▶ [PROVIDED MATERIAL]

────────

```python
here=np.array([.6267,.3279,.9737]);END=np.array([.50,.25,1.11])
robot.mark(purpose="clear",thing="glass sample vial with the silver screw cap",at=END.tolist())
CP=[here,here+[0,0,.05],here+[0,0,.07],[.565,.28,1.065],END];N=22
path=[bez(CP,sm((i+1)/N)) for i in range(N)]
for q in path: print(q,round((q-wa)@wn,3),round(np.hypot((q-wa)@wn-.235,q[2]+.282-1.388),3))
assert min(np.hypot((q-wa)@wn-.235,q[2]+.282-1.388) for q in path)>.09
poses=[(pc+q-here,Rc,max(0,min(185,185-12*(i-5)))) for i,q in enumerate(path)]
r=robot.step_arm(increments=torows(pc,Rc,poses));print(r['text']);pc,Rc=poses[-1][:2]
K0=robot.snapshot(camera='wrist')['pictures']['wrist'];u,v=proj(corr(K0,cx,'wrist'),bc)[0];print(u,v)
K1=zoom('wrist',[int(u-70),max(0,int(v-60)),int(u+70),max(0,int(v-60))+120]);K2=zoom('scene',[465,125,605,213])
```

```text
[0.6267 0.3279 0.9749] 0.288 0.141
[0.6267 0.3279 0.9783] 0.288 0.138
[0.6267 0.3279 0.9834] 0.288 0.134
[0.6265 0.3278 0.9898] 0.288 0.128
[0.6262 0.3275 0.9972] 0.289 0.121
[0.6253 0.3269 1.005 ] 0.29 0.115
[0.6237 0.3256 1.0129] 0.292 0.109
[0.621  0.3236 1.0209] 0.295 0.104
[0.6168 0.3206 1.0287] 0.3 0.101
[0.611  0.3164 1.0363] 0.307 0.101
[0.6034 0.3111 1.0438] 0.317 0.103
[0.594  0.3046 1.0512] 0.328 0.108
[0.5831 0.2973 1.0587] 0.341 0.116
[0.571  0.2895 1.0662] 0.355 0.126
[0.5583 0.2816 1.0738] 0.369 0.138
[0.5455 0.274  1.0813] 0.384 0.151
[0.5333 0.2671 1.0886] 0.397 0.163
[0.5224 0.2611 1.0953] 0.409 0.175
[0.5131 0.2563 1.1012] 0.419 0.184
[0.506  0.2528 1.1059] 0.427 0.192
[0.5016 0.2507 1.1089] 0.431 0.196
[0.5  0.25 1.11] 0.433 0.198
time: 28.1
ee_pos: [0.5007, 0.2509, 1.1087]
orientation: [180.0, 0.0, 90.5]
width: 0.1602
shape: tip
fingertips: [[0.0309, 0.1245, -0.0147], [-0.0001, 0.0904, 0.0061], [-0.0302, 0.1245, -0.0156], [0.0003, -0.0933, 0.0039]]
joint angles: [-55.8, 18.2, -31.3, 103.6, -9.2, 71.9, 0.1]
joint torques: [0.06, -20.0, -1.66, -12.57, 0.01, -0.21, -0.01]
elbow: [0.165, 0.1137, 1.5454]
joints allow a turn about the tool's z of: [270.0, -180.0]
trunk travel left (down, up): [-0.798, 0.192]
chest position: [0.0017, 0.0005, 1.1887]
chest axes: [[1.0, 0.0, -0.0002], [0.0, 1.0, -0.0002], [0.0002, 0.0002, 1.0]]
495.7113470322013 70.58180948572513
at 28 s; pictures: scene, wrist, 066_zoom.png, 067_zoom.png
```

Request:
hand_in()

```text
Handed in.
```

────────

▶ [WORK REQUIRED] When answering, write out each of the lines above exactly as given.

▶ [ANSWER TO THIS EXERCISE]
```python
here=np.array([.6267,.3279,.9737]);END=np.array([.50,.25,1.11])
robot.mark(purpose="clear",thing="glass sample vial with the silver screw cap",at=END.tolist())
CP=[here,here+[0,0,.05],here+[0,0,.07],[.565,.28,1.065],END];N=22
path=[bez(CP,sm((i+1)/N)) for i in range(N)]
for q in path: print(q,round((q-wa)@wn,3),round(np.hypot((q-wa)@wn-.235,q[2]+.282-1.388),3))
assert min(np.hypot((q-wa)@wn-.235,q[2]+.282-1.388) for q in path)>.09
poses=[(pc+q-here,Rc,max(0,min(185,185-12*(i-5)))) for i,q in enumerate(path)]
r=robot.step_arm(increments=torows(pc,Rc,poses));print(r['text']);pc,Rc=poses[-1][:2]
K0=robot.snapshot(camera='wrist')['pictures']['wrist'];u,v=proj(corr(K0,cx,'wrist'),bc)[0];print(u,v)
K1=zoom('wrist',[int(u-70),max(0,int(v-60)),int(u+70),max(0,int(v-60))+120]);K2=zoom('scene',[465,125,605,213])
```

```text
[0.6267 0.3279 0.9749] 0.288 0.141
[0.6267 0.3279 0.9783] 0.288 0.138
[0.6267 0.3279 0.9834] 0.288 0.134
[0.6265 0.3278 0.9898] 0.288 0.128
[0.6262 0.3275 0.9972] 0.289 0.121
[0.6253 0.3269 1.005 ] 0.29 0.115
[0.6237 0.3256 1.0129] 0.292 0.109
[0.621  0.3236 1.0209] 0.295 0.104
[0.6168 0.3206 1.0287] 0.3 0.101
[0.611  0.3164 1.0363] 0.307 0.101
[0.6034 0.3111 1.0438] 0.317 0.103
[0.594  0.3046 1.0512] 0.328 0.108
[0.5831 0.2973 1.0587] 0.341 0.116
[0.571  0.2895 1.0662] 0.355 0.126
[0.5583 0.2816 1.0738] 0.369 0.138
[0.5455 0.274  1.0813] 0.384 0.151
[0.5333 0.2671 1.0886] 0.397 0.163
[0.5224 0.2611 1.0953] 0.409 0.175
[0.5131 0.2563 1.1012] 0.419 0.184
[0.506  0.2528 1.1059] 0.427 0.192
[0.5016 0.2507 1.1089] 0.431 0.196
[0.5  0.25 1.11] 0.433 0.198
time: 28.1
ee_pos: [0.5007, 0.2509, 1.1087]
orientation: [180.0, 0.0, 90.5]
width: 0.1602
shape: tip
fingertips: [[0.0309, 0.1245, -0.0147], [-0.0001, 0.0904, 0.0061], [-0.0302, 0.1245, -0.0156], [0.0003, -0.0933, 0.0039]]
joint angles: [-55.8, 18.2, -31.3, 103.6, -9.2, 71.9, 0.1]
joint torques: [0.06, -20.0, -1.66, -12.57, 0.01, -0.21, -0.01]
elbow: [0.165, 0.1137, 1.5454]
joints allow a turn about the tool's z of: [270.0, -180.0]
trunk travel left (down, up): [-0.798, 0.192]
chest position: [0.0017, 0.0005, 1.1887]
chest axes: [[1.0, 0.0, -0.0002], [0.0, 1.0, -0.0002], [0.0002, 0.0002, 1.0]]
495.7113470322013 70.58180948572513
at 28 s; pictures: scene, wrist, 066_zoom.png, 067_zoom.png
```

Request:
hand_in()

```text
Handed in.
```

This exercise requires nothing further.